Iowa Real Estate Closing Agent Bond

IowaSB 2348 is a new bill that was enacted in the State of Iowa concerning real estate closing agents. The new bill requires real estate closing agents to acquire a $25,000 surety bond. SB 2348 authorizes the Superintendent of the Division of Banking to call for a larger surety bond quantity. The surety bond is conditioned on cooperation with the applicable legislation and policies. The surety bond quantity would have been $250,000 under the first draft of the bill. SB 2348 implements the SFAA’s suggestions on the bond amount.

Iowa Real Estate Closing Agent Bond

IowaSB 2348 is a new Iowa State law that was enacted relating to real estate closing agents. The new law requires real estate closing agents to be licensed and to acquire a $25,000 surety bond. SB 2348 authorizes the Superintendent of the Division of Banking to require a greater surety bond quantity. The surety bond would be conditioned on compliance with the applicable legislation and policies. The bill implements suggestions the SFAA offered regarding the surety bond amount. A study edition of this bill would have called for a $25,000 with the proviso that a greater quantity could be required through policy. The AIA local counsel implemented the suggestions to the bill sponsor and the subcommittee working on the law and the SFAA provisions were integrated in this bill.

Iowa Real Estate Closing Agent Bond

IowaIowa State presented a new bill relating to real estate closing agents. The new bill is named SB 2348 and requires real estate closing agents to be licensed and also must acquire a $25,000 surety bond.
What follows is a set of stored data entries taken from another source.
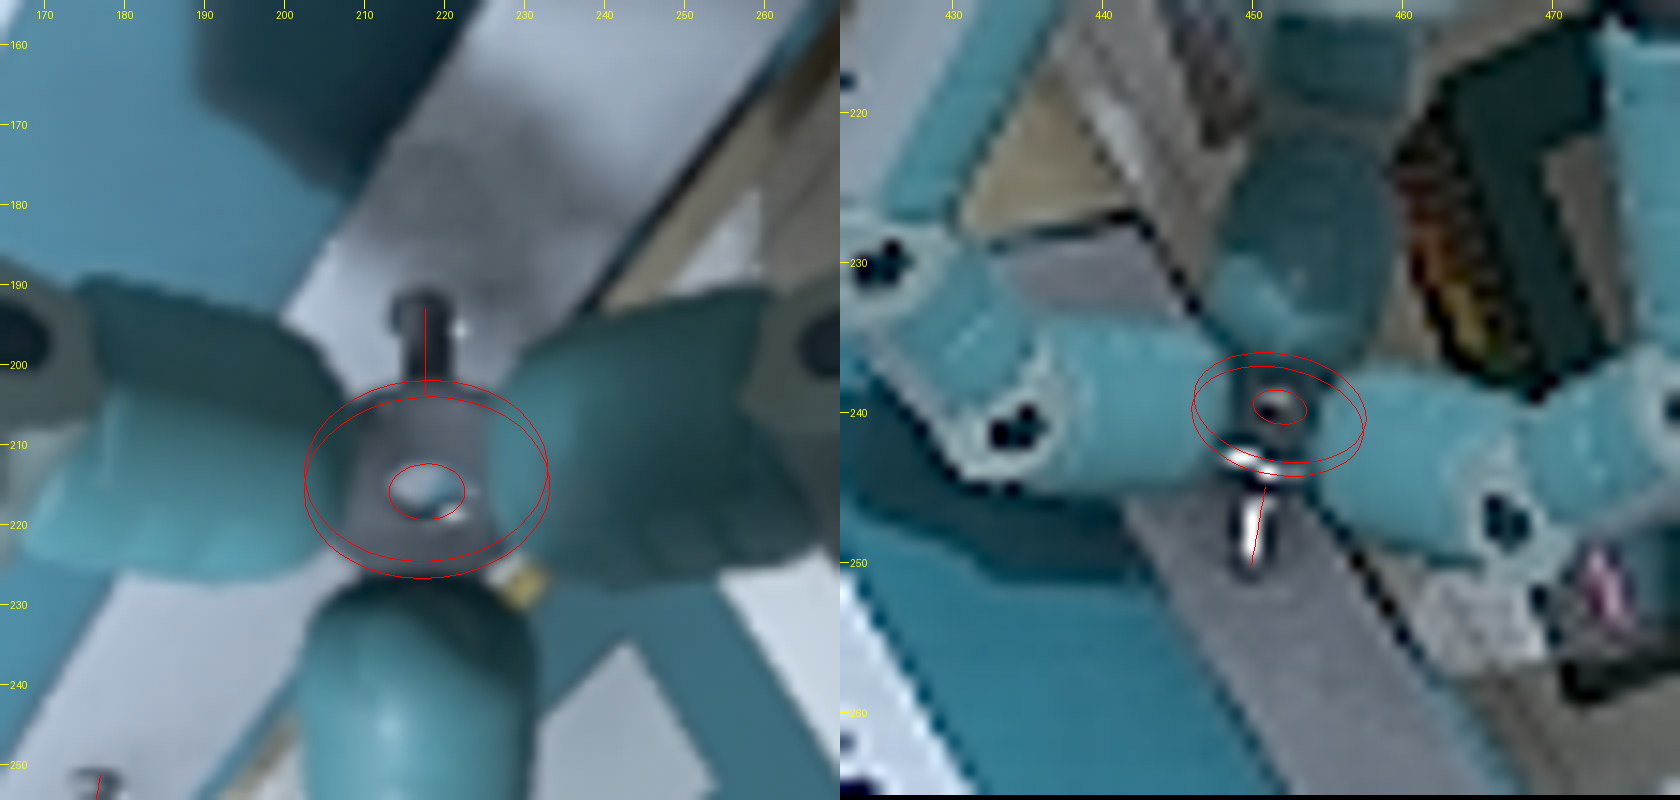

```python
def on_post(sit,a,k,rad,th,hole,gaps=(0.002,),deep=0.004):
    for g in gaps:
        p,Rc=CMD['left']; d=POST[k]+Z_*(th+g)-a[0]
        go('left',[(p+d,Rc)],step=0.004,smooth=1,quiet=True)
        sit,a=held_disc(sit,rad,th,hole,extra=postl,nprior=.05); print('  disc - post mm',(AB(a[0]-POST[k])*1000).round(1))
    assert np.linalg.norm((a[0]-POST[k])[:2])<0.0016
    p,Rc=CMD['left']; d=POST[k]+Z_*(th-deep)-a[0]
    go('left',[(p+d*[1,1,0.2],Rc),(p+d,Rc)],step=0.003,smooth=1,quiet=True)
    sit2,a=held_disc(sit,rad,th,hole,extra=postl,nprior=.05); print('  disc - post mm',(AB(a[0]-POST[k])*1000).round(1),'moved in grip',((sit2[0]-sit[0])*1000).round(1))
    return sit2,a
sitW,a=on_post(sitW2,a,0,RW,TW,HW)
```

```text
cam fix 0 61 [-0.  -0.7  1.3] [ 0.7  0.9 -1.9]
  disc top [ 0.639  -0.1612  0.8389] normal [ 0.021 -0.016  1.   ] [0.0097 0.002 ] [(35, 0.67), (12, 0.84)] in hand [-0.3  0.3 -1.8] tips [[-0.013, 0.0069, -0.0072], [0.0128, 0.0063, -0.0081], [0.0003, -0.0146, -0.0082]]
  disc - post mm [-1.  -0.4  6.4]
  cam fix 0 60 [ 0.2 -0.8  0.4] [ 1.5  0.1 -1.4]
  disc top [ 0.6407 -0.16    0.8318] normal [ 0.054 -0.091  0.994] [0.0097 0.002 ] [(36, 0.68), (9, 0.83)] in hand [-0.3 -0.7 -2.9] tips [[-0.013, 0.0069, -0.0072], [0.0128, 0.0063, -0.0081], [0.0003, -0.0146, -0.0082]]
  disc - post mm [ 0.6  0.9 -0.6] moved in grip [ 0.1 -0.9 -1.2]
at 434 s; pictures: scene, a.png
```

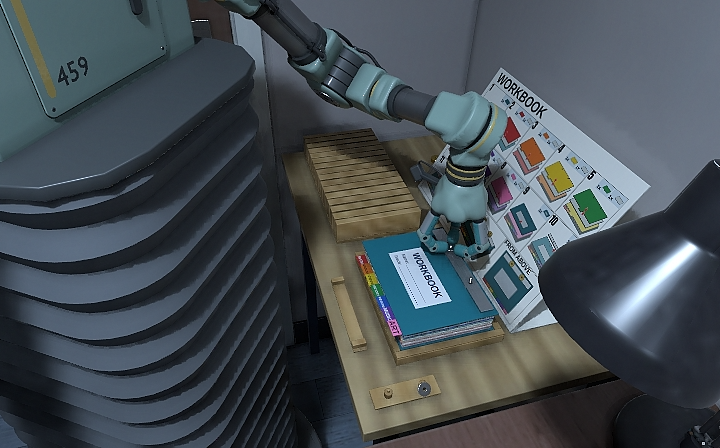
The new bill authorizes the Superintendent of the Division of Banking to establish a larger surety bond quantity requirement. The surety bond would be conditioned on the cooperation with the applicable legislation and policy. SB 2348 implements suggestions the SFAA made regarding the surety bond quantity. A study edition of this bill would have called for a $250,000 surety bond. The SFAA suggested a $25,000 surety bond or a minimum quantity of $25,000 with the condition that a larger amount could be required through policy. The AIA local counsel and the local surety association brought the ideas to the bill sponsor and they were implemented in this new bill.
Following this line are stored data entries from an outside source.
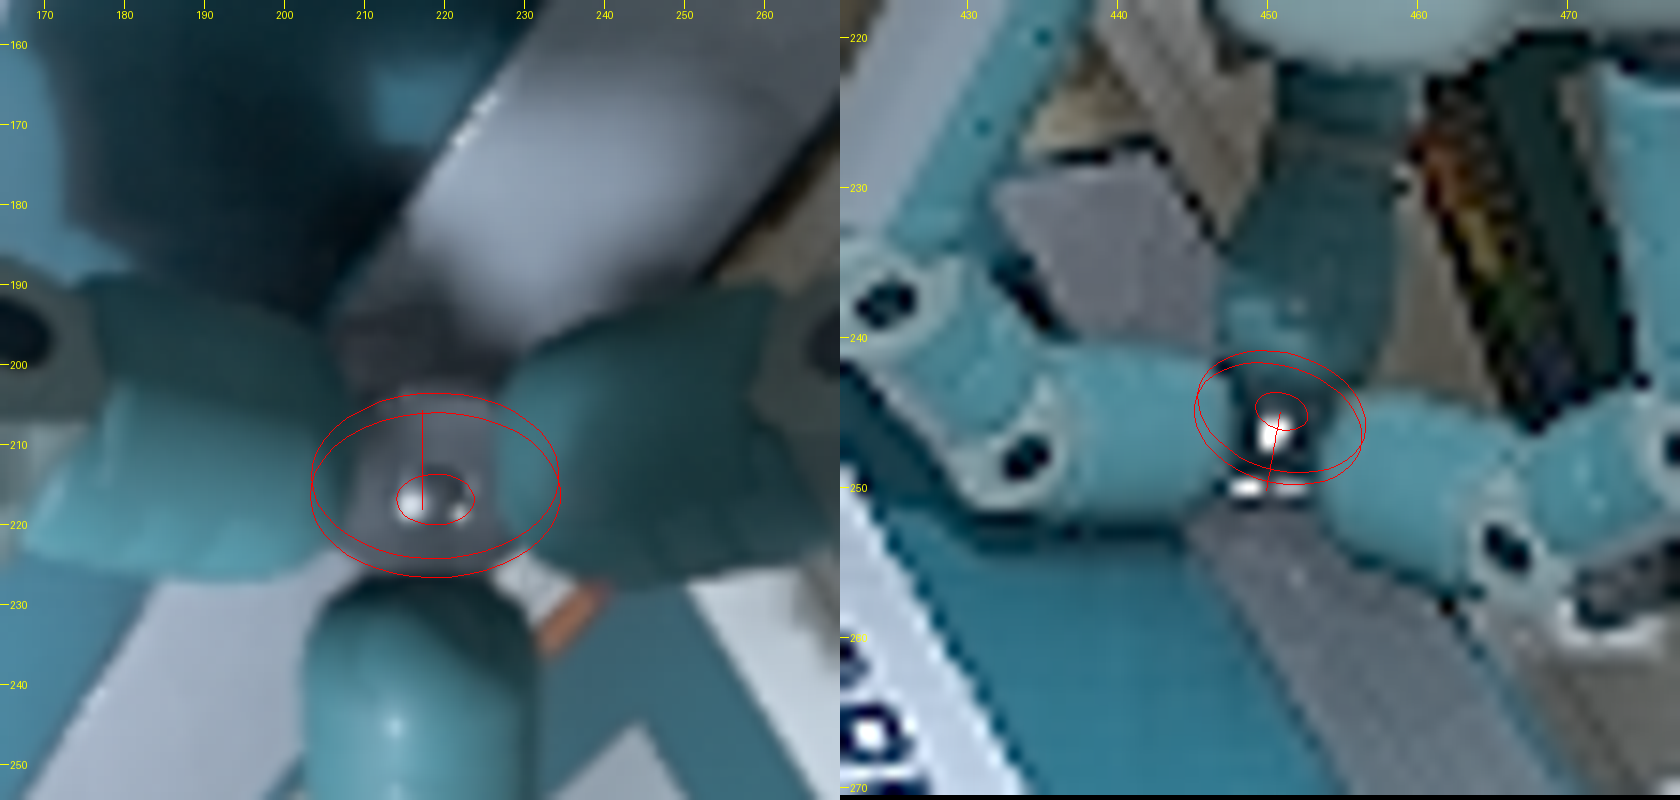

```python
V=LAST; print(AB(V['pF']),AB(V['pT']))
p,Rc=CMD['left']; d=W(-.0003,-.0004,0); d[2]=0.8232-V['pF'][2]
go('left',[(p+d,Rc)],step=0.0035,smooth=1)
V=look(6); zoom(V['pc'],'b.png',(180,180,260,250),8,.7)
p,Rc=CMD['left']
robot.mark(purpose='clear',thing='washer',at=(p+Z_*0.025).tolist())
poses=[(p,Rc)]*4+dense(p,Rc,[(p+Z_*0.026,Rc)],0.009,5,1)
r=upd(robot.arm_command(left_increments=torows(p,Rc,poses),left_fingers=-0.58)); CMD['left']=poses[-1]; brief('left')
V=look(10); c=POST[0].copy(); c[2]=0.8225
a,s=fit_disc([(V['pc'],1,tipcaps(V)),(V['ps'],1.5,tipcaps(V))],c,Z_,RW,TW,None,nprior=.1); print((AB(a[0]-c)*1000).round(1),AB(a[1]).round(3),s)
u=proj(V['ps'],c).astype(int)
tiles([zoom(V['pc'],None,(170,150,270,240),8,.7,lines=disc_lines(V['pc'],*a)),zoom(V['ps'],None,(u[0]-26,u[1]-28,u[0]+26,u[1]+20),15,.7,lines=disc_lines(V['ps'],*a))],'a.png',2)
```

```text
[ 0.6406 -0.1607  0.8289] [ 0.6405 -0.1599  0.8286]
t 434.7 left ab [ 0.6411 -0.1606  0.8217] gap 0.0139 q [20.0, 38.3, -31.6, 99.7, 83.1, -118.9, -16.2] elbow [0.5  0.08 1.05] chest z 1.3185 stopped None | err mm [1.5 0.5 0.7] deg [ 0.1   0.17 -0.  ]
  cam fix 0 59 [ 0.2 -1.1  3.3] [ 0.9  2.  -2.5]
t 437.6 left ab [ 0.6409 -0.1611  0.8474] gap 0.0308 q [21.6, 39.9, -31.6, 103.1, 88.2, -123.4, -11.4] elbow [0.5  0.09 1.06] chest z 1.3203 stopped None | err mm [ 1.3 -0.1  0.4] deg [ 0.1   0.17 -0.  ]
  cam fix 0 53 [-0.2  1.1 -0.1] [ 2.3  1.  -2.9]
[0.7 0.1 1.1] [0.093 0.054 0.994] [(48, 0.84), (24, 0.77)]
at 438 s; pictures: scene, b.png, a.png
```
Iowa Mortgage Originator Bond

IowaIowa state introduced a new law relating to mortgage originators. The new law is labeled SB 355 and requires mortgage originators to be covered by a surety bond, but if the surety bond requirement is not possible, SB 355 authorizes the Superintendent of Banking to institute a recovery fund. The new law states that the surety bond covering mortgage loan originators must mirror the dollar amount of loans originated according to the Superintendent’s resolution. If the originator is a member of staff or the exclusive agent of a mortgage broker, mortgage banker, industrial lender or a consumer lender, which are subject to surety bond requirements under present law, then the employer’s surety bond will be sufficient for the bond requirements put on originators. SB 355 requires the Superintendent of Banking to set the bond requirements using regulations so that the surety bond quantity will replicate the dollar amount of loans originated for an employer’s surety bond.

Iowa Treasurer Bond Requirement Update

IowaA new secretary and treasurer bond requirement was introduced updating the stipulations in the state of Iowa on February 11th, 2009. The new law, titled HB 269, eradicates the surety bond requirement for the secretary and the treasurer of the board of a county or a memorial hospital. The previous piece of legislation required a surety bond to be acquired in accordance with the board’s qualifications. HB 269 was enacted on May 18th, 2009.